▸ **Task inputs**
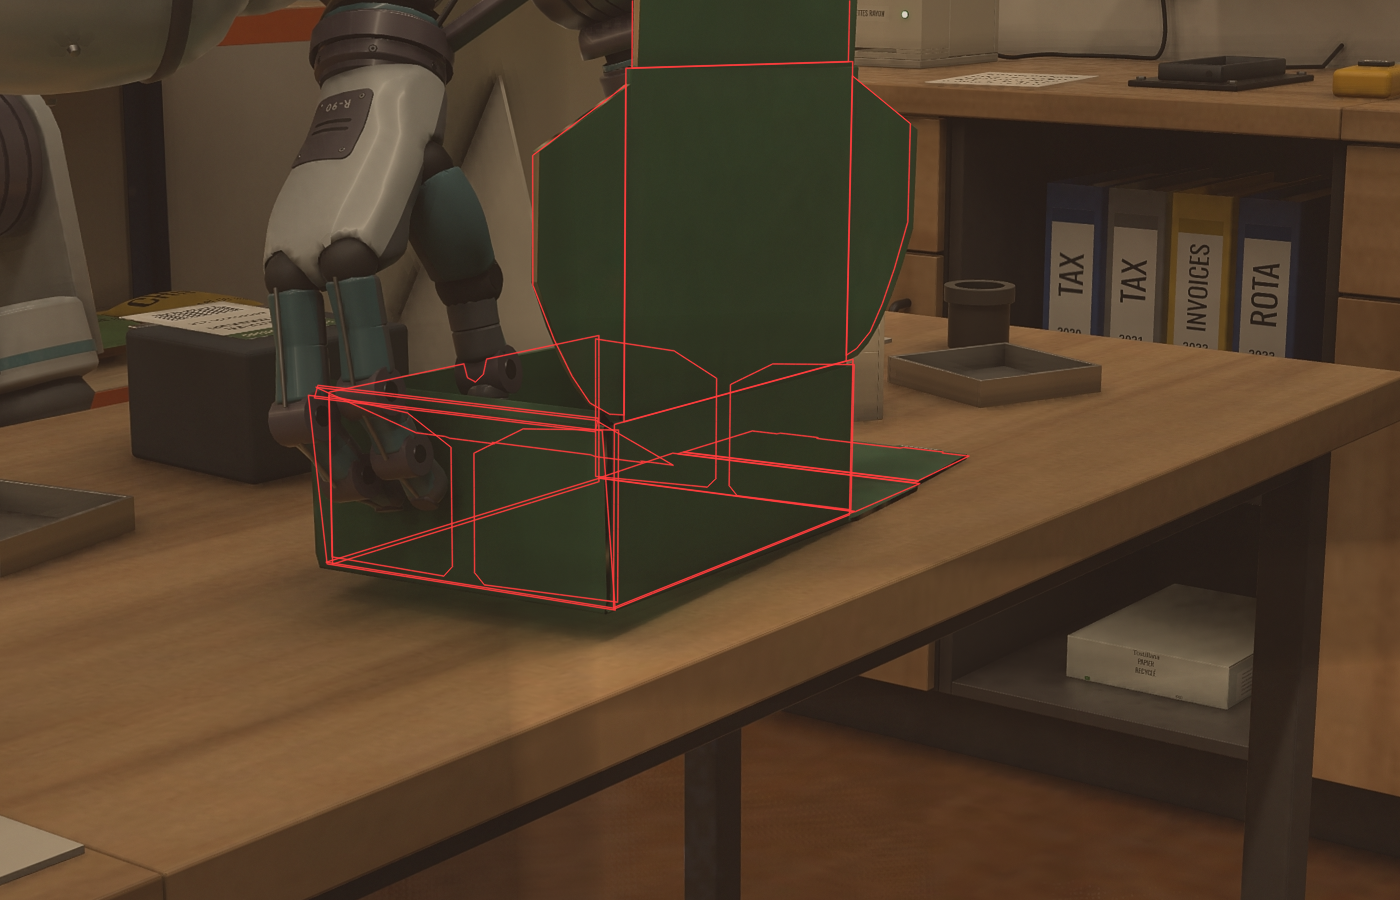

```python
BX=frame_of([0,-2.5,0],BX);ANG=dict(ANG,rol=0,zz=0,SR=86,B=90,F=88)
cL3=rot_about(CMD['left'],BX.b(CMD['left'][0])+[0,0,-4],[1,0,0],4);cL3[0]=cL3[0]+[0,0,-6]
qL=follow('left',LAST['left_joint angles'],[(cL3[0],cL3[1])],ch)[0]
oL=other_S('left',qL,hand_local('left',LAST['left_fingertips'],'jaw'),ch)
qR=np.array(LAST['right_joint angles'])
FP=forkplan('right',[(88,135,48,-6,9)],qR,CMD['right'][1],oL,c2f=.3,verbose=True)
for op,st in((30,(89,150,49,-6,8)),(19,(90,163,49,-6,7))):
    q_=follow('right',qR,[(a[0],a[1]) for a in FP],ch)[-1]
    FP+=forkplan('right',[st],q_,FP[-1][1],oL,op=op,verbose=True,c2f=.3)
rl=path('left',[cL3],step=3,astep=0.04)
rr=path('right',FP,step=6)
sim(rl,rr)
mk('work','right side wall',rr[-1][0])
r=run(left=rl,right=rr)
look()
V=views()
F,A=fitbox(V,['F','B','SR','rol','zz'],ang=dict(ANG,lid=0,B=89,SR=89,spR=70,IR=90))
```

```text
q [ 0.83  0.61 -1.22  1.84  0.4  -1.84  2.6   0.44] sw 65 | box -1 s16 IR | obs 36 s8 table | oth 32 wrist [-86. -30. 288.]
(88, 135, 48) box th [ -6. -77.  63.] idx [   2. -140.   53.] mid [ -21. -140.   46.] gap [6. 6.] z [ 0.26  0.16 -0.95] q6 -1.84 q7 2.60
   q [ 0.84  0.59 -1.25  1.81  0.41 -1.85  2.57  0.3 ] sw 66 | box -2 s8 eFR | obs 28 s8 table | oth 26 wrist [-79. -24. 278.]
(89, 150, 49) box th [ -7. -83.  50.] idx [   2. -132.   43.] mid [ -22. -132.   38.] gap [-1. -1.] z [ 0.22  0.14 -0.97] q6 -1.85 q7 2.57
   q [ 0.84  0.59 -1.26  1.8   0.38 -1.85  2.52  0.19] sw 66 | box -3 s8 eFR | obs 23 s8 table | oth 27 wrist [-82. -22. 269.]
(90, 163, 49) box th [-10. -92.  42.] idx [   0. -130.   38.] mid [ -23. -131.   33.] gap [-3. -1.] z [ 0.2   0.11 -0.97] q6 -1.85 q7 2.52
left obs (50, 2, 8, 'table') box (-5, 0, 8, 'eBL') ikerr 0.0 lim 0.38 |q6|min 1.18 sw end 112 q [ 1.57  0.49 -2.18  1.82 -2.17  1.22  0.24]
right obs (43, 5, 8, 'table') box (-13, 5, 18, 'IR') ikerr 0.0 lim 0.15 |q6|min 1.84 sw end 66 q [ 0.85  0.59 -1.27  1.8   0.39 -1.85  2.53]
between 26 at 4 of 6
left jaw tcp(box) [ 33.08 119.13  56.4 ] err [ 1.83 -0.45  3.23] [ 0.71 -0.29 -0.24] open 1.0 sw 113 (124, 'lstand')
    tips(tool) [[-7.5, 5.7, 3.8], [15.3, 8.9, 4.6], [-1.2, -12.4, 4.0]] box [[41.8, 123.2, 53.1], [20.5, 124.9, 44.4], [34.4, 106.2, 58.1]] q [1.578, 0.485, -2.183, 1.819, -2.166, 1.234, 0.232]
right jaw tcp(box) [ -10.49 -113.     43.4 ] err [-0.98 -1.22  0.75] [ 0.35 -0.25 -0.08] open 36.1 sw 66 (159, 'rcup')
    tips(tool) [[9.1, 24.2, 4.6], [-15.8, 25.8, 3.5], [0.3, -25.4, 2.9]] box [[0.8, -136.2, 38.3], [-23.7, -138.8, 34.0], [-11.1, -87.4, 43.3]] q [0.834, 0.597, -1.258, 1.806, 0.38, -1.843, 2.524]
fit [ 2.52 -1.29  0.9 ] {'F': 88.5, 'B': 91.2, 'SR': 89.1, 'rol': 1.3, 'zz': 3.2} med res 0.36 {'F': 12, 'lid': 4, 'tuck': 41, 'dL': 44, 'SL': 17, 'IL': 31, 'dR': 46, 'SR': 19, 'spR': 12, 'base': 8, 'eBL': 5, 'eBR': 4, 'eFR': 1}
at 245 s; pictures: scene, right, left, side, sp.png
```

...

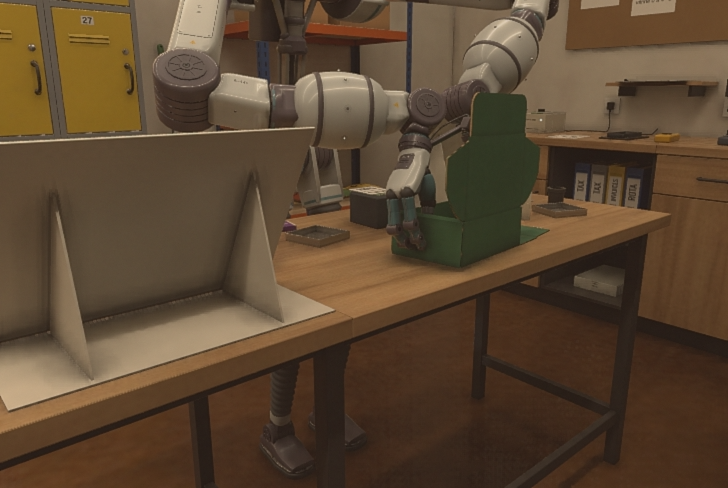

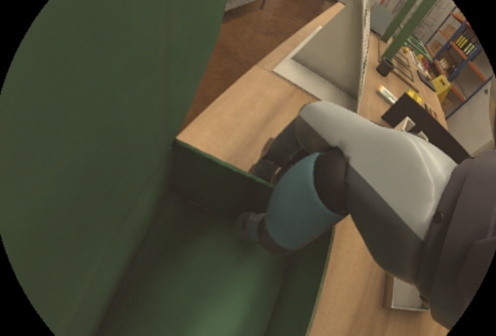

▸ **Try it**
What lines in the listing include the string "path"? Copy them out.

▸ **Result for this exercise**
rl=path('left',[cL3],step=3,astep=0.04)
rr=path('right',FP,step=6)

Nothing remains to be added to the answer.